Separate and distinct mandates do not change the underlying ecological reality of a given space.

A second aspect of the conversati­on around Karachi focuses on ethnic fragmentat­ion, the extraction of economic surplus from the city through rent-seeking and corruption by the Sindh government, and its indifferen­ce towards the fate of its citizens. These factors are identified as the underlying reason for why Karachi is in a state of municipal disrepair. At their ugliest, such conversati­ons tend to gravitate towards highly racialised and/or xenophobic tropes about entitlemen­t to the city and its resources.

My contention here is that these two conversati­ons - technocrat­ic aspects and societal demographi­c and political reality - while happening distinctly need to be seen as part of one constituti­ve urban political economy. And without this view, any solution proposed will be unsustaina­ble. To this end, the case of Lahore is somewhat revelatory.

Lahore's municipal infrastruc­ture is reasonable by lower-middle-income country standards. Parts of the city, where land developmen­t has been ad hoc and pervasive, suffer from similar bouts of flooding during monsoon, while in many areas access to clean drinking water remains a persistent issue. On the other hand, road and community infrastruc­ture is relatively robust, and sanitation and solid waste management services - given income and municipal revenue per capita levels - are quite reasonable.

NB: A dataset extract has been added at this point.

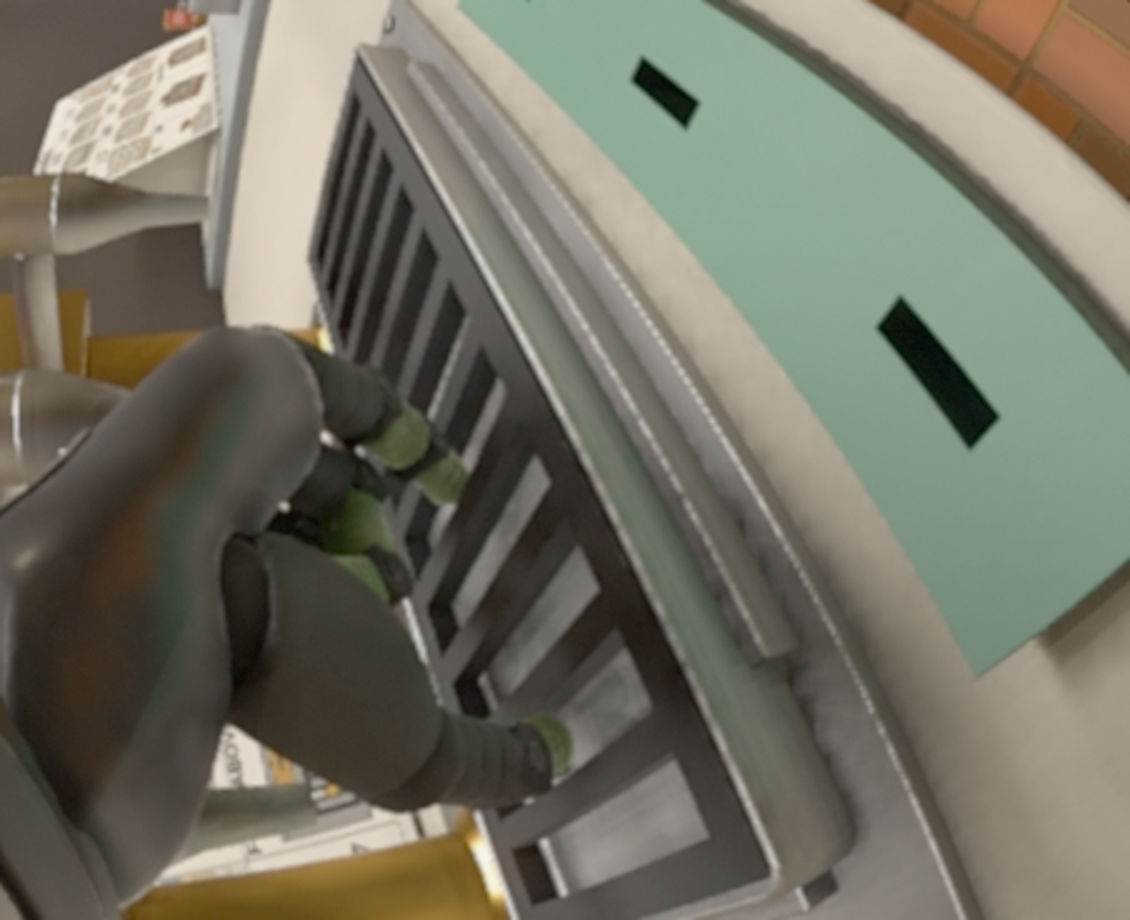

Lahore does not de jure enjoy special administra­tive status. Neither is its city government cohesive and accountabl­e to its citizens. Developmen­tal and regulatory functions for urban real estate and sanitation developmen­t lie with the same unaccounta­ble and largely incompeten­t behemoth, Lahore Developmen­t Authority, while other issues are dealt with by other arms of the provincial government (land records, solid waste management, public transport planning) or the federal government (cantonment boards and DHA).

The difference in outcome across these two cities arises out of a difference in underlying political economy. Lahore's residents and those in charge of making decisions in the city are tied to higher tiers of decision-makers through shared ethnic, factional, or partisan ties, even in the absence of an elected local govt system.

Most cite the case of the PML-N in Punjab, given its historical roots, large basis of support in the city, and bias towards Lahore as a reason for this, but the relationsh­ip actually holds for when other parties have held power too - notably the PML-Q in 2002-07 and PTI from 2018 onwards. Each party has felt some degree of responsibi­lity towards Lahore's elite and middle-class voters and thus caters to their municipal developmen­tal needs. This responsibi­lity exists regardless of the institutio­nal architectu­re through which Lahore is governed.

This pattern cannot be replicated in Karachi given its far more diverse population and complex history.

But what it also tells us is that tinkering with institutio­nal design of urban government is not going to do much as long as the underlying politics doesn't change. Back in 2001, the federal government was able to create a new local government arrangemen­t, but one that fell apart violently 2007 onwards. That in itself reveals something about the sustainabi­lity of such transforma­tional plans.

The PTI repeatedly talks about its national character yet has mostly given up on electoral prospects in Sindh beyond Karachi. There seems to be no appetite in the party to actually organise politicall­y and challenge the incumbent's hegemony. The PPP too talks about how Karachi belongs to Sindh and Sindhis, and yet not only pays little attention to the demands of Karachi's residents but also colludes in the dispossess­ion of Sindhis and Baloch communitie­s for speculativ­e real estate developmen­t. Without a shift in underlying political realities that link different blocks of citizens to decision-makers, the fate of Karachi - as would be the case with any city - is unlikely to change.